A estas alturas de año se multiplican las operaciones bikini: hay que adelgazar para poder lucir un buen palmito en la playa. Miles de personas siguen estrictas dietas todas las primaveras, deseosos de tener cuerpos esculturales para ligar en verano. Detrás se esconde el fantasma de los desórdenes alimentarios y las malas prácticas que, lejos de hacer a las personas más guapas, provocan serios problemas para la salud.
Aproximadamente, el 90% de las personas que se ponen a dieta recuperan el peso a los cinco años. Así lo aseguraba Susana Monereo, Jefa de Sección de Endocrinología del Hospital Universitario de Getafe, en una entrevista a consumaseguridad.com en octubre del año pasado. Afirma también que si el régimen lleva el adjetivo “milagro”, lo que implica que ningún médico avala el tratamiento, no sólo se recupera el peso anterior sino que se supera.

¿Quién no ha oído hablar nunca de la “dieta de la sandía”? Se trata de un método tan insano como ineficaz. Para desayunar, yogurt desnatado y sandía. Como almuerzo, lo mismo. La comida se basa en una ensalada o gazpacho con pescado o ternera a la plancha y badea. La merienda es algo de esta fruta. El día se acaba con una desequilibrada cena de crema de verdura o ensalada de pescado y, por supuesto, la protagonista de la dieta. Por cierto: se puede comer toda la cantidad deseada sólo de sandía porque, invariablemente, no va a funcionar. Si se adelgaza hay que preocuparse porque se podría tratar de un problema de malnutrición.
Estas dietas fracasan y son perjudiciales para la salud porque aportan poca energía y tienen o muchos o pocos (depende del tipo) hidratos de carbono. Más concretamente, las monodietas (de un solo alimento, como la de la sandía) no tienen ninguna base científica y pueden llegar a producir trastornos digestivos y psíquicos. Alrededor de todos estos regímenes veraniegos se desarrollan muchas falsas creencias como que los hidratos de carbono y las proteínas tomados en una misma comida engordan más, que el agua tomada durante la comida engorda o que el exceso de peso está debido a la retención de líquidos.

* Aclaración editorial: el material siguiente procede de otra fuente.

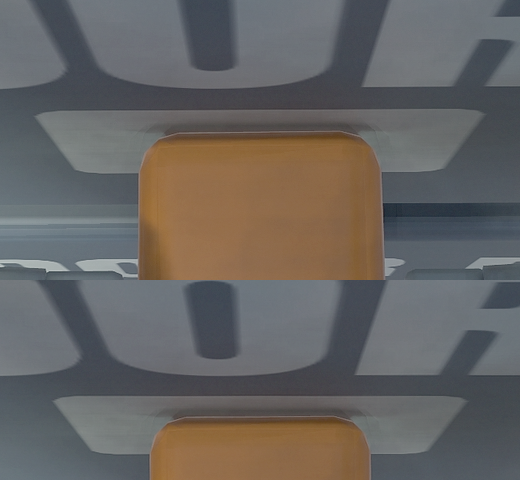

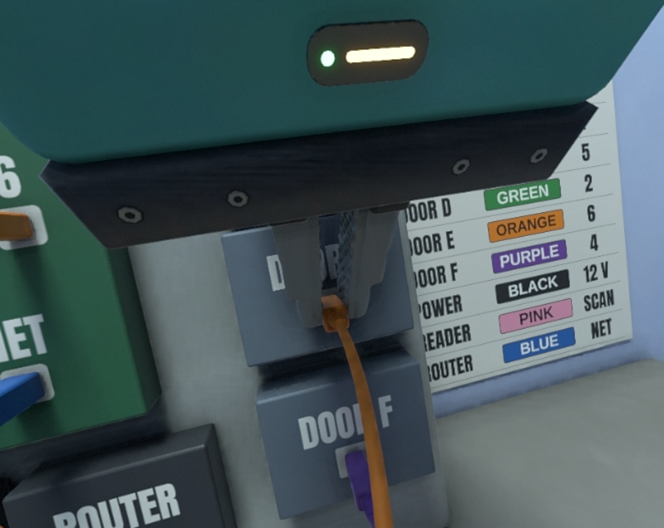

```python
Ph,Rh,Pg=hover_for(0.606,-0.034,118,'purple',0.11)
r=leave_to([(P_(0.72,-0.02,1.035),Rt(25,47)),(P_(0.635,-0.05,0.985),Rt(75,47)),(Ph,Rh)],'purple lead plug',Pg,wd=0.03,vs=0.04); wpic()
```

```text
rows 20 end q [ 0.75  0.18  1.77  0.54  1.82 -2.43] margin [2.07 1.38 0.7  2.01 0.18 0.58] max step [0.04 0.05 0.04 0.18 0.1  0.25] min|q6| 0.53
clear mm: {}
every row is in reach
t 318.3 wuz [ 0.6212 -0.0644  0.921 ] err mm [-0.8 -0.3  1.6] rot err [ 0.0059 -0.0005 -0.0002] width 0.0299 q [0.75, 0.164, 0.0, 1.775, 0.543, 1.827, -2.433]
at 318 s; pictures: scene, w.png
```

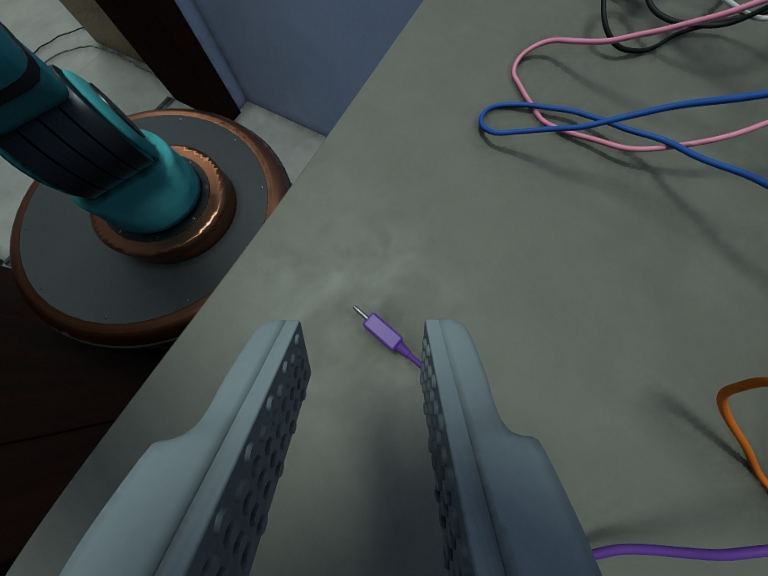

La malnutrición es un problema muy grave que afecta a una parte significativa de la población mundial. Los datos no son nada halagüeños: el hambre se mantiene en el África Subsahariana en torno al 33%, con leves variaciones desde 1969. Así lo avala la Organización de las Naciones Unidas para la Agricultura y la Alimentación (FAO) en su página de estadísticas (Prevalence of undernourishment in total population –archivo para Excel-). En Occidente, en cambio, se banalizan las dietas y los regímenes para atender a cánones estéticos. Antes de acudir a remedios caseros, pastillas mágicas u otros productos adelgazantes similares, es recomendable que toda persona que decida perder peso acuda a un endocrino para que le planifique una dieta equilibrada. Si se tiene alguna duda sobre si se padece de obesidad se puede calcular el Índice de Masa Corporal (la masa en kilos dividida por el cuadrado de la altura en metros), lo que situará a la persona en un umbral más o menos saludable.